MacFarlane intrigued by the reasons which drove all this girl did asked, “what will you read”?   “Easy one that”, she smiled across, “but don’t laugh because I shall use Mr Lang’s Fairy-Books which have enough stories in to last a lifetime and the PC creeps can’t complain because they’re taken from all over the world  – they’re written in beautiful language for a start so children will acquire an immediate feel for the well-written while being Fairy-Stories they appeal across all the humanities  – so none of the revolting ill-written dystopic debauchery making heroes out of murder in organised games which so disgraces children’s literature today  – all the classicists have extolled reading Fairy-Stories to children for their treatment of the great universalities common to all humanity”.   “A command of words Angus”, she avowed, “allows you to order your thoughts so you can create effectively then also so you can command people to bring your creation about”  – “I know Fiona”, he corroborated fondly, “anything I may have achieved I have done so because of a power with words – not particularly my engineering skills  –  to form the idea then be able to explain myself so carry people with me  – very powerful stuff indeed because once children have the power of words they can educate themselves to whatever level they need to, whenever  – so all the rest is surplus to requirements”.
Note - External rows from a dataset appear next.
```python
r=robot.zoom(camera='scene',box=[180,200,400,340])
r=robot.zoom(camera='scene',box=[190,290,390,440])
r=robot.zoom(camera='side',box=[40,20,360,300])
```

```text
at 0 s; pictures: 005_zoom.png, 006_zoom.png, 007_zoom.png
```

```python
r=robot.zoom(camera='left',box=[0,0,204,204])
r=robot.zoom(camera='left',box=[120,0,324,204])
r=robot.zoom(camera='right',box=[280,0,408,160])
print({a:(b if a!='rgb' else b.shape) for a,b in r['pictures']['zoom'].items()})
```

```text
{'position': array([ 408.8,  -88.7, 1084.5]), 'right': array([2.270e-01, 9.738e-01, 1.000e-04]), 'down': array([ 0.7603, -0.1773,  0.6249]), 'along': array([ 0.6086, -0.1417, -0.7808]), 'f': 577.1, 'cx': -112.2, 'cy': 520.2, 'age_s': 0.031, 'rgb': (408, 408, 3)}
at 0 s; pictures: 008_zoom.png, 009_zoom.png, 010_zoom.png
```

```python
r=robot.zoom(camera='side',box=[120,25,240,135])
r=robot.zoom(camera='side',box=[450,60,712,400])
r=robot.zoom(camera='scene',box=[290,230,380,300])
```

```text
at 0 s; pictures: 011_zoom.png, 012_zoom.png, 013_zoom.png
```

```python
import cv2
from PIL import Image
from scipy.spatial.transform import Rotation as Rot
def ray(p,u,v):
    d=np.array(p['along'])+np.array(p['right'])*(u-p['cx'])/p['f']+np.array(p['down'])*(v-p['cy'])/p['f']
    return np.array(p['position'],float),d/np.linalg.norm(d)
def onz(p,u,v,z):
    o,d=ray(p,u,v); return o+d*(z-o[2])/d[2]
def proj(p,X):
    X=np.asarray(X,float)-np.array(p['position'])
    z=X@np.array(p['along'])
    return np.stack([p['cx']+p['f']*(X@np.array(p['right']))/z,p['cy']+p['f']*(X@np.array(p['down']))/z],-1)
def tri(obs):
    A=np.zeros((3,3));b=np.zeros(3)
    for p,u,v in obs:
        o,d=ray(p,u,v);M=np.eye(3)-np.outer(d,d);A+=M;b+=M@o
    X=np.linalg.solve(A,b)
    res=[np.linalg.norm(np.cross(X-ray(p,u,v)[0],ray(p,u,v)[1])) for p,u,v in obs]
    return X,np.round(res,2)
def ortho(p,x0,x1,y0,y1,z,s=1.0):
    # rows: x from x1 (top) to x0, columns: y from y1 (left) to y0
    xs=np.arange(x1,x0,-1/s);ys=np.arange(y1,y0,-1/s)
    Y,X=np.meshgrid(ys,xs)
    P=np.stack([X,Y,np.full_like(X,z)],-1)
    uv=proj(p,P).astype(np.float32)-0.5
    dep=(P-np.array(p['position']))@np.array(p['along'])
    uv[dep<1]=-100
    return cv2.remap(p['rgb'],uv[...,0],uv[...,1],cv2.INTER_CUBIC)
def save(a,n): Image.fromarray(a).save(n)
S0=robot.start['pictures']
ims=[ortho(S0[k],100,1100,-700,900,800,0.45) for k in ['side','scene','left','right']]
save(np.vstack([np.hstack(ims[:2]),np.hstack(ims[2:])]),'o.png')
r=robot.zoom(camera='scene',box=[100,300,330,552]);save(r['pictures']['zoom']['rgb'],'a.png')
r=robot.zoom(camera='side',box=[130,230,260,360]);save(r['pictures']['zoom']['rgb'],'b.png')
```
She sat back, eyes closed, assembling the raison d’être of her castle for children, “Angus I want youth to be so fired into dreams by language it follows the fiery cross to the cross-roads then is happy to follow where it listeth to accept that death for a dream they know can live by their commitment is greater than dying in the ditch of unknowing  – I want to breed children so fired by language they go out into life to make it their own  – not others’  – so I want to teach them to write so they can express themselves because it’s no good ‘dreaming’ if you can’t convince people your dream is a goodie”, she smiled inside her head at the memory, “I won first prize in my Prep-School story writing competition one year, I was eight, with a Story called ‘The Yellow Ghost’, can’t remember anything about it now but I can remember the title with what it did for my self-belief  – so I want to run writing competitions to get children into the ideas of writing”,  then suddenly brought back to reality by the loom of a T junction ahead.